I never studied a foreign language in school, but my kids did. My son took two years of French in high school and my daughter two years of Spanish. When they both chose not to sign up for a third year I wondered why. Then I reflected back on every new thing I’d learned and how in the beginning when we still have what my husband Steve calls “beginner’s mind” learning is easy. But the deeper you get into a subject, the more difficult it becomes.
In trying to figure out why we humans so often quit when the going gets tough – I wondered if perhaps some minds are only capable of storing a certain amount of information. But I no longer wonder that. I now believe that it’s easier for new information to find the right passage-ways in the brain if it's similar information to something we already know. Then the new information can follow frequently used neural pathways which makes learning easier. For instance, someone who is a gardener/landscaper is used to creating patterns of beauty, so a jump to interior design may not be that difficult. They’ve most likely developed an ability to visualize attractive patterns that are pleasing to the eye outdoors, and that ability may more easily be transferred to interior decorating. If someone learns one of the romance languages like Spanish, Italian or French, it’s been said that it’s fairly easy to learn the other ones since the roots of those languages are the same. But to add a language with no root similarities such as going from Spanish to Japanese requires us to form completely new neural pathways. It’s when we get to the point where these new pathways in our brains must be formed that we tend to want to give up.
I have always sensed energy. For as long as I can remember when I look at a person, even though I may notice their appearance or what they are wearing, what I walk away with is what their energy felt like to me. I’ve met people for the first time who were dressed to the nines, perfect features, impeccable make-up and hair with everything anyone could want to appear professional, classy, and sophisticated. But their energy felt cold and shallow. On the other hand, I’ve stopped to give a beggar some money and saw in their eyes what felt like the windows of heaven. In other words, the world of energy and metaphysics is and always has seemed fairly natural to me.
However, doing the work in the structured environment of a classroom I’m now at the point where I’m being asked to form new neural pathways in my brain. And to be perfectly honest, the last few months I’ve been moving slowly forward kicking and screaming. I used to rattle off ideas to others about the chakras, about interacting with the spirit world, about auras and vibrational resonance without batting an eye. I’d always had a natural affinity for it and when I’d have a new experience I would research and study on my own what it meant. Back in the 70’s I became intrigued with the lines of the hands. That led me to learning palmistry and I bought every book I could find on the subject. But until now I’ve never had a teacher.
Learning to do this work from a place of integrity, without the frequent nonsense that comes from the mind/ego has been the biggest learning curve of my life. The ego is just our filing system and survival buddy to help us navigate the material world.

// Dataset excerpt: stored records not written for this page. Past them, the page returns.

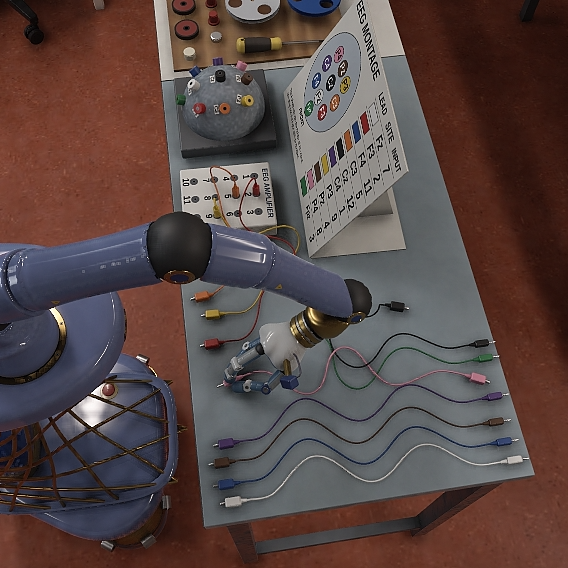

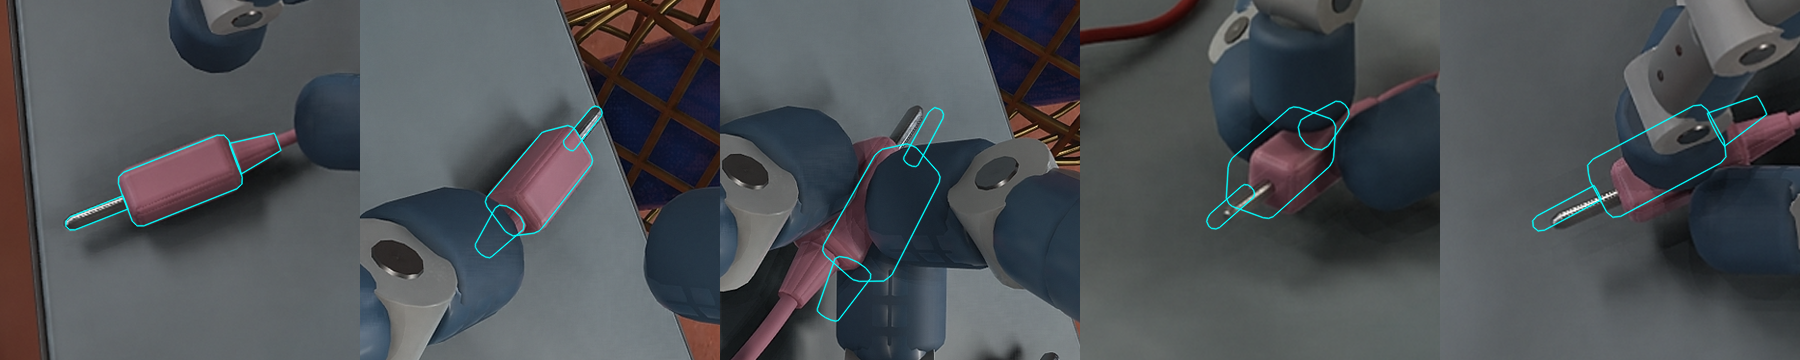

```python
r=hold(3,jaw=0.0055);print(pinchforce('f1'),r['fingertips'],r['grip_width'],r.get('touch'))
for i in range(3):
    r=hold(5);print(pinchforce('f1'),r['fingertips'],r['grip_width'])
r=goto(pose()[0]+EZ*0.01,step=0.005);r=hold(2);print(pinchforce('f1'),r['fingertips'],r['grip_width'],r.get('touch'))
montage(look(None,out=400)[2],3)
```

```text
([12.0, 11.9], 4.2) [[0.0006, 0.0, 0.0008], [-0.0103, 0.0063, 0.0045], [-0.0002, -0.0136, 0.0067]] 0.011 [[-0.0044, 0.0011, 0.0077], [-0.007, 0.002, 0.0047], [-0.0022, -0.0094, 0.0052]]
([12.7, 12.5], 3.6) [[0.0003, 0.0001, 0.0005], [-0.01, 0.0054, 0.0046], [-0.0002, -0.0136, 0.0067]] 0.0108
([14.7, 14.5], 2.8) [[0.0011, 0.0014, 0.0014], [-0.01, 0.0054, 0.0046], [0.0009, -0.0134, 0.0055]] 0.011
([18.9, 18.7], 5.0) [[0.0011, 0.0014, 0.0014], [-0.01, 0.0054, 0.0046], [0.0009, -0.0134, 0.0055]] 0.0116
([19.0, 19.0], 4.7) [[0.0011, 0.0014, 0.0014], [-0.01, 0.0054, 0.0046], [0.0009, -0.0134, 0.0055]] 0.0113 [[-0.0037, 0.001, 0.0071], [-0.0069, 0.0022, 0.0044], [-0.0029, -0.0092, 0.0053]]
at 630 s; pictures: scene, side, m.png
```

If we don’t learn to get in touch with the higher part of ourselves, that unseen part that is eternal, what may come out of our mouth will be based solely on making ourselves look good for the gratification of our own ego. So whether we are seeking the advice of a psychic to help us make an important decision, or whether we are the one giving a reading to someone who has put their faith in us, the ego must be shelved for the period of time when we are seeking answers from that higher place. However, it’s difficult to get those answers when we are wearing full blown heavy weight emotional armor.

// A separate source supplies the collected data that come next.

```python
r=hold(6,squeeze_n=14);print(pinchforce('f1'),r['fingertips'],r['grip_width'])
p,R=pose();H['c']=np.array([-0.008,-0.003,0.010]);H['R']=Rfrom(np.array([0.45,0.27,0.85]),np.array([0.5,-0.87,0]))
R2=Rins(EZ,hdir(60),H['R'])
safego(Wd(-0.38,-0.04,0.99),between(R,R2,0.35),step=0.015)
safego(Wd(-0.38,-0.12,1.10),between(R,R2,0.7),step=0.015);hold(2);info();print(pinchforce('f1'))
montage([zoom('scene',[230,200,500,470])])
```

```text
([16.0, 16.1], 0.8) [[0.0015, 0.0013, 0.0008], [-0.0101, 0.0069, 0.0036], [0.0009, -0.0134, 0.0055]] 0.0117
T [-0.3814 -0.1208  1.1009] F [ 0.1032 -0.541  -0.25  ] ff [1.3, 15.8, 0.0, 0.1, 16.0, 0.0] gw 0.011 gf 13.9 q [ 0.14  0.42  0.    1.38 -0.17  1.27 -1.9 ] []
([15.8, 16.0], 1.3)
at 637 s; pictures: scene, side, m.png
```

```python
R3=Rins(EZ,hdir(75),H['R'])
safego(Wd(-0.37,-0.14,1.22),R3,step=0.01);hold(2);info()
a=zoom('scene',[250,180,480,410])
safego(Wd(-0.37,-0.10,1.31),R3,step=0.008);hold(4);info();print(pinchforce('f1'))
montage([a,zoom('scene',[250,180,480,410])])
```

The armor that we create to protect ourselves (usually from ourselves) often keeps us from getting to the root of what is holding us back from fulfilling our dreams. When we experience trauma of any kind, we begin to erect an invisible shield to protect ourselves from that ever happening again. The more traumas we encounter, the stronger our shield becomes. In reality, however, what we are actually doing is cutting ourselves off from the emotions that are necessary for dealing with the heavy ball and chain of trauma. In order to tear down that wall we’ve built, we first must go in and explore each issue that caused us pain and release it. That’s where the fun begins. NOT!
The first few months of the Clairvoyant Intuitive class I’m taking was easy. Having had many, what some would call, mystical experiences made it seem like returning to first grade after graduating elementary school. Then we got into some new information that I’d never considered before, like the possibility of parallel lives. But the information was similar to my already formed belief in alternate universes coexisting with out own, so it was easy for me to process it through familiar neural pathways. However, the learning curve came when I was asked to apply this gift in a practical way; by doing actual readings on strangers.

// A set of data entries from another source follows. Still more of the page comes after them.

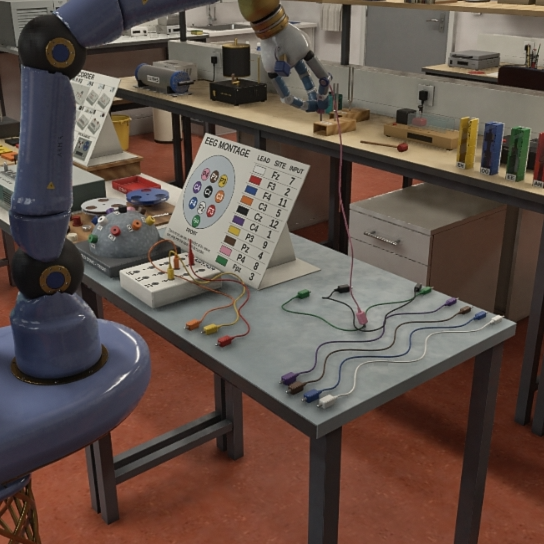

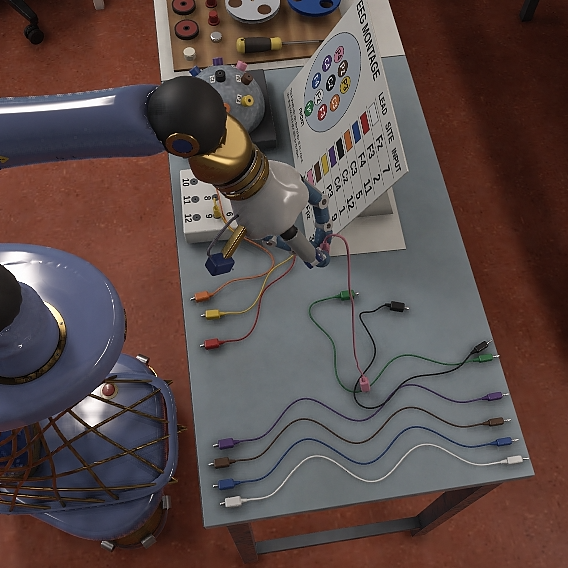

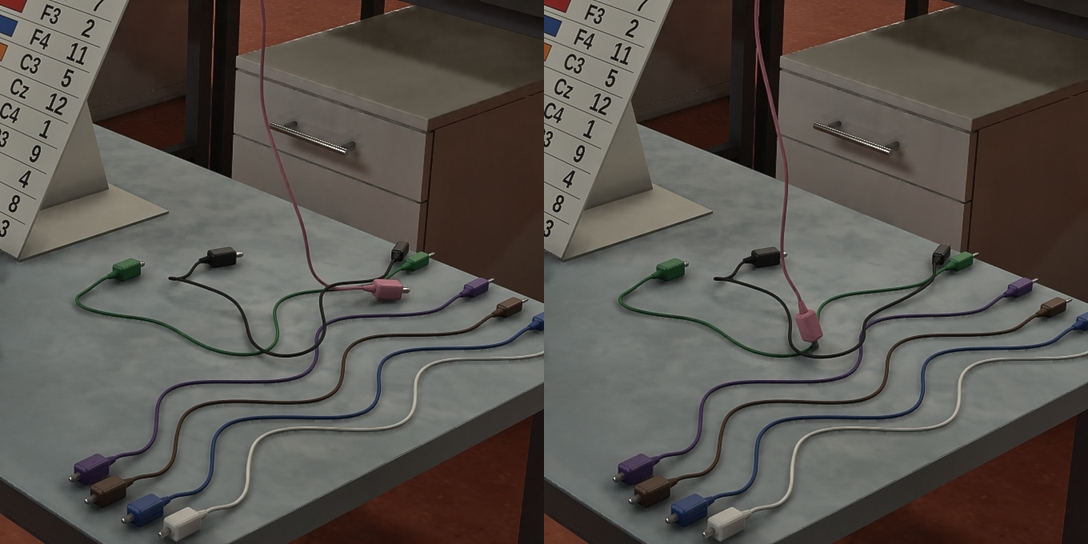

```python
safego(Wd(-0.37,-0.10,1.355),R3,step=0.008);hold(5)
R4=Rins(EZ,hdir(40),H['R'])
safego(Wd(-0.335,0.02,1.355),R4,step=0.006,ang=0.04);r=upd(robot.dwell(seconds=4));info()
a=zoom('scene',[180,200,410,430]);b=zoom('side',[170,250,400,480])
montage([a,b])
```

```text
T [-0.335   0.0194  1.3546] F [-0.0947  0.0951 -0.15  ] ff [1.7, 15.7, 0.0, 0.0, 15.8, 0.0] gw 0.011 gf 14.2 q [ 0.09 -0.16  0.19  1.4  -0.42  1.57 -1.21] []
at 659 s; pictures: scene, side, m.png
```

Up until this point information had come to me randomly. A thought would pop into my mind about someone and I would have a sense they were sick or going through tough times and then I would find out I was right. Or the last few years I’ve felt natural disasters prior to their happening, and the more intense the disaster, the worse I felt prior. There have been times when spirits have needed messages relayed to loved ones and there was a sense of urgency, so I would leave my comfort zone and relay the message. But normally I never offer this information unsolicited.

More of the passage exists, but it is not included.